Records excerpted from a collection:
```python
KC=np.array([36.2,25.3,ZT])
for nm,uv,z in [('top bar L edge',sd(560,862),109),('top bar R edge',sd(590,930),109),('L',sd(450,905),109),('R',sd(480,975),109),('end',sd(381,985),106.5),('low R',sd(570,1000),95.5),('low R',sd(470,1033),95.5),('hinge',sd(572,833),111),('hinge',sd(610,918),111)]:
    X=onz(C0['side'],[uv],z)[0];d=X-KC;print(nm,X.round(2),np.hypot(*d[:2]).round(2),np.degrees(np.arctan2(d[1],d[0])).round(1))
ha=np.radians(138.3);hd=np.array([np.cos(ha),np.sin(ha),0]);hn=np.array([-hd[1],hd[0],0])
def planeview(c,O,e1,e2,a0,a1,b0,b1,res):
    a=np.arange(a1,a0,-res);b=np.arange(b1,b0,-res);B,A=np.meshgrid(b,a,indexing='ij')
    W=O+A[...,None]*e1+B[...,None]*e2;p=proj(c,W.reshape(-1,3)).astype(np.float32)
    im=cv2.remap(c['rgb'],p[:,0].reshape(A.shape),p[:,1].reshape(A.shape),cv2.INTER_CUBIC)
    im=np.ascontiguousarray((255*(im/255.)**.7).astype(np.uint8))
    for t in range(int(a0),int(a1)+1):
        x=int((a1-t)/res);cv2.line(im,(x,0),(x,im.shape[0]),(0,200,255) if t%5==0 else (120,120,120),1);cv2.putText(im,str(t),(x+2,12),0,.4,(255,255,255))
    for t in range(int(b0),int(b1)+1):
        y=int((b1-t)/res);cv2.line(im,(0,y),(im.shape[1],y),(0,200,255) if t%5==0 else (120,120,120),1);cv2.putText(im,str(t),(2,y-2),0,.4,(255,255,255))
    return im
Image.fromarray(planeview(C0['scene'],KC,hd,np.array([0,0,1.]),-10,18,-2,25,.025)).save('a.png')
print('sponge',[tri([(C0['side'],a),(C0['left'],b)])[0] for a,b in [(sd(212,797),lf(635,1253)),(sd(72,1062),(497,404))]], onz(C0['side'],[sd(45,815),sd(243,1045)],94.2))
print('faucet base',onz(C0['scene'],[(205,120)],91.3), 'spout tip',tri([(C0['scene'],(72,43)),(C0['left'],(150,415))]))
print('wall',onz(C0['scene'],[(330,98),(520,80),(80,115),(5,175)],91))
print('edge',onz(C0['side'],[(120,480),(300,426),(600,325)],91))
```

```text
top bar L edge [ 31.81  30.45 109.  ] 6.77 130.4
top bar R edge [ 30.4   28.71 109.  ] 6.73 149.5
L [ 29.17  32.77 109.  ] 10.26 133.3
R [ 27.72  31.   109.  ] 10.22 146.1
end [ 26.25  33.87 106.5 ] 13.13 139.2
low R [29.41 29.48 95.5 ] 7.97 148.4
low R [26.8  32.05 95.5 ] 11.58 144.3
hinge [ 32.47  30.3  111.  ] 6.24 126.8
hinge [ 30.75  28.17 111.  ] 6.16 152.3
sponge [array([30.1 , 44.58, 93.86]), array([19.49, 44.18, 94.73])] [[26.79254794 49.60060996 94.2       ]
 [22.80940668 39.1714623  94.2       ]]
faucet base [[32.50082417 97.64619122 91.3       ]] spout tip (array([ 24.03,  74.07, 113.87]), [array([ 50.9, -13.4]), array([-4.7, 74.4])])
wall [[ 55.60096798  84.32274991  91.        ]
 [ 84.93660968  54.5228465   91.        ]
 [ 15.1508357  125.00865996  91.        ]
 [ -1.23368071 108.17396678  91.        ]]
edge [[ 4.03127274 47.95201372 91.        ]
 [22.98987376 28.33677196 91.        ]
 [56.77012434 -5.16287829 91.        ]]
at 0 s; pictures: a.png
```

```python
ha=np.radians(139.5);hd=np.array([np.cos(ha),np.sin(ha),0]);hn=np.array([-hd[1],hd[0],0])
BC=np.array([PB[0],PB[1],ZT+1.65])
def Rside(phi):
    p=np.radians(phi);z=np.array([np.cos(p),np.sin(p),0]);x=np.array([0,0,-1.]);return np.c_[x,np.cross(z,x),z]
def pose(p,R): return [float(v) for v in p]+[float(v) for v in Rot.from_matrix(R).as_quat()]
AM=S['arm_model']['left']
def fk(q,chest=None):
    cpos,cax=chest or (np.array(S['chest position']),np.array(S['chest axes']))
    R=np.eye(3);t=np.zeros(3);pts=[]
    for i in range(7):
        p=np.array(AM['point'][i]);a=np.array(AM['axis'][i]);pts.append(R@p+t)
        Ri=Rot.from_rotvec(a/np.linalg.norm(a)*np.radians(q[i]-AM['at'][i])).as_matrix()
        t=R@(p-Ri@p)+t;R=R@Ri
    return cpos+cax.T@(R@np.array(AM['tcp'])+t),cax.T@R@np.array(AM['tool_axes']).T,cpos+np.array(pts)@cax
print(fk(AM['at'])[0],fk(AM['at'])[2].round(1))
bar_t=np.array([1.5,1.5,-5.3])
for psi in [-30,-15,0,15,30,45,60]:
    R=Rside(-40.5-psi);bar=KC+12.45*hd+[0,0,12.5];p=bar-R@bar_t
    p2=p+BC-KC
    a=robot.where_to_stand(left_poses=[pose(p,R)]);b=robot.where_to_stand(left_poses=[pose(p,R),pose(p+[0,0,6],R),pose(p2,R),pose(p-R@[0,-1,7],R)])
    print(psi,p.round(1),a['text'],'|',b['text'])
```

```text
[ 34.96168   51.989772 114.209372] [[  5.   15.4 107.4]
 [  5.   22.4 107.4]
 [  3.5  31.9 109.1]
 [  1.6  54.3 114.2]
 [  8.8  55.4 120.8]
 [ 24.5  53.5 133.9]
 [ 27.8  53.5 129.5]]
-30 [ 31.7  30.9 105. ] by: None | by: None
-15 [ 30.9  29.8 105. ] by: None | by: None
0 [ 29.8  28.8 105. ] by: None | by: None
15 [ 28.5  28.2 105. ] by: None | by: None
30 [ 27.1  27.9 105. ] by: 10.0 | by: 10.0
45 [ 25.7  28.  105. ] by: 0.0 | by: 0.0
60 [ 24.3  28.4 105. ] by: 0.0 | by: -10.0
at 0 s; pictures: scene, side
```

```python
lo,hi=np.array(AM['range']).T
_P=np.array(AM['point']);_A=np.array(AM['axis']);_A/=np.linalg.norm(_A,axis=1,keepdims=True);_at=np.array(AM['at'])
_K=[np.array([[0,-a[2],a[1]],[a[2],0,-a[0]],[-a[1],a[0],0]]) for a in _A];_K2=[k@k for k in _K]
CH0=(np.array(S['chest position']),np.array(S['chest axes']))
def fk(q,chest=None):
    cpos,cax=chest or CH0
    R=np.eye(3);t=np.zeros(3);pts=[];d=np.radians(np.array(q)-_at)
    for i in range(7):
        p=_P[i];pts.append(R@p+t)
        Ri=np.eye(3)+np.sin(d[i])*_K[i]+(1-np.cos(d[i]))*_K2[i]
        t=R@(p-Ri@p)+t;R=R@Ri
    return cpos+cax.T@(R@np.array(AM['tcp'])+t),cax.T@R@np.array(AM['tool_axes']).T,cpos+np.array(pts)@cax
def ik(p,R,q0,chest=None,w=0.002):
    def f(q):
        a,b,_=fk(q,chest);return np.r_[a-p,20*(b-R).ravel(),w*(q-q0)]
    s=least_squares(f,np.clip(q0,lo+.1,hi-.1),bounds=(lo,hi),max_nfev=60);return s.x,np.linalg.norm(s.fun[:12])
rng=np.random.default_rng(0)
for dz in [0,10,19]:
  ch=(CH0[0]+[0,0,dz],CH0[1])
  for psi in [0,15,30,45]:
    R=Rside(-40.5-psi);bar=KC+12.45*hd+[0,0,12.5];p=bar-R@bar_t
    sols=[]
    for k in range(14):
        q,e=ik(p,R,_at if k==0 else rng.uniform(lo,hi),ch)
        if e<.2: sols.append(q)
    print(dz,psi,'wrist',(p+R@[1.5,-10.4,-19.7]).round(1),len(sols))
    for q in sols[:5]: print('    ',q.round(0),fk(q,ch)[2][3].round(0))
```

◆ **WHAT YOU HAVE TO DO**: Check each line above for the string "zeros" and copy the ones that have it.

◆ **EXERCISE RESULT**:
    R=np.eye(3);t=np.zeros(3);pts=[]
    R=np.eye(3);t=np.zeros(3);pts=[];d=np.radians(np.array(q)-_at)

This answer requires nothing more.